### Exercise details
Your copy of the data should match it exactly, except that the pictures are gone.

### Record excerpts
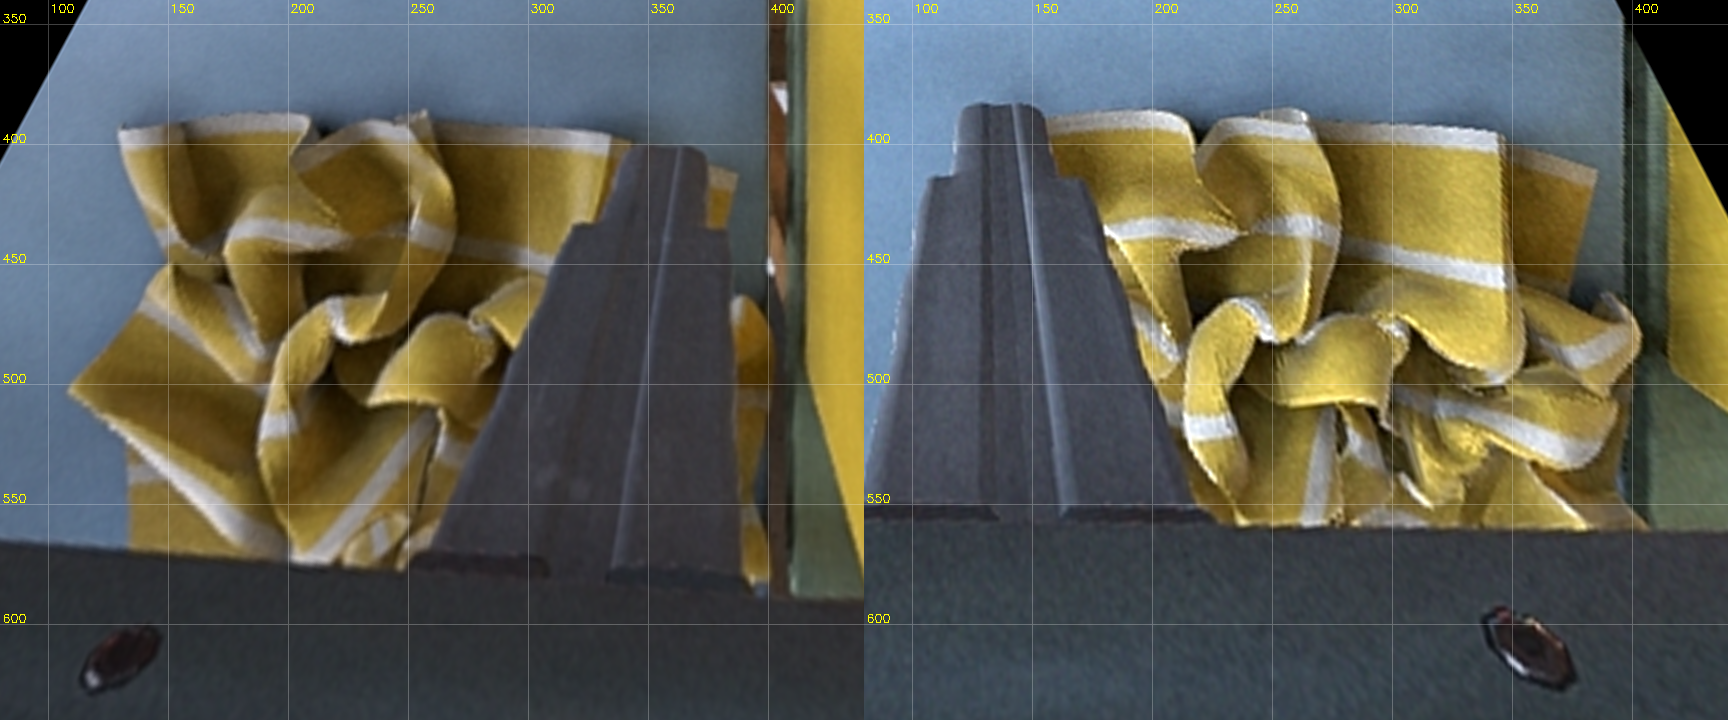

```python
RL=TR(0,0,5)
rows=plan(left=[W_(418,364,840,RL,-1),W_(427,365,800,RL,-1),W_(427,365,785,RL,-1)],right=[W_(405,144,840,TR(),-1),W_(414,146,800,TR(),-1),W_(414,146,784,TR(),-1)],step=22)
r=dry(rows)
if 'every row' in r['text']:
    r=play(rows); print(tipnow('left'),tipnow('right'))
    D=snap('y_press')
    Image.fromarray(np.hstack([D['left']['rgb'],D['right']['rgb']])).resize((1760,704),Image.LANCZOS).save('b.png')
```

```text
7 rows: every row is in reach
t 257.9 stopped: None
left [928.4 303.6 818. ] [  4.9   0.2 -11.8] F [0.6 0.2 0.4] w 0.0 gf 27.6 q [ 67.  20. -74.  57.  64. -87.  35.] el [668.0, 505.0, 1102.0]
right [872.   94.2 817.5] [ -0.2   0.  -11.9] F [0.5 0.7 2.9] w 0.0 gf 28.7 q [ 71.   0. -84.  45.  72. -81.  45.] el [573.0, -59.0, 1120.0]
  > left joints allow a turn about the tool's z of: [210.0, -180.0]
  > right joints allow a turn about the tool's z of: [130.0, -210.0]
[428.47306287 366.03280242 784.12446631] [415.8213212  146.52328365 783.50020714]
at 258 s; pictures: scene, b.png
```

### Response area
```python
RL=TR(0,0,5)
rows=plan(left=[W_(418,364,840,RL,-1),W_(427,365,800,RL,-1),W_(427,365,785,RL,-1)],right=[W_(405,144,840,TR(),-1),W_(414,146,800,TR(),-1),W_(414,146,784,TR(),-1)],step=22)
r=dry(rows)
if 'every row' in r['text']:
    r=play(rows); print(tipnow('left'),tipnow('right'))
    D=snap('y_press')
    Image.fromarray(np.hstack([D['left']['rgb'],D['right']['rgb']])).resize((1760,704),Image.LANCZOS).save('b.png')
```

```text
7 rows: every row is in reach
t 257.9 stopped: None
left [928.4 303.6 818. ] [  4.9   0.2 -11.8] F [0.6 0.2 0.4] w 0.0 gf 27.6 q [ 67.  20. -74.  57.  64. -87.  35.] el [668.0, 505.0, 1102.0]
right [872.   94.2 817.5] [ -0.2   0.  -11.9] F [0.5 0.7 2.9] w 0.0 gf 28.7 q [ 71.   0. -84.  45.  72. -81.  45.] el [573.0, -59.0, 1120.0]
  > left joints allow a turn about the tool's z of: [210.0, -180.0]
  > right joints allow a turn about the tool's z of: [130.0, -210.0]
[428.47306287 366.03280242 784.12446631] [415.8213212  146.52328365 783.50020714]
at 258 s; pictures: scene, b.png
```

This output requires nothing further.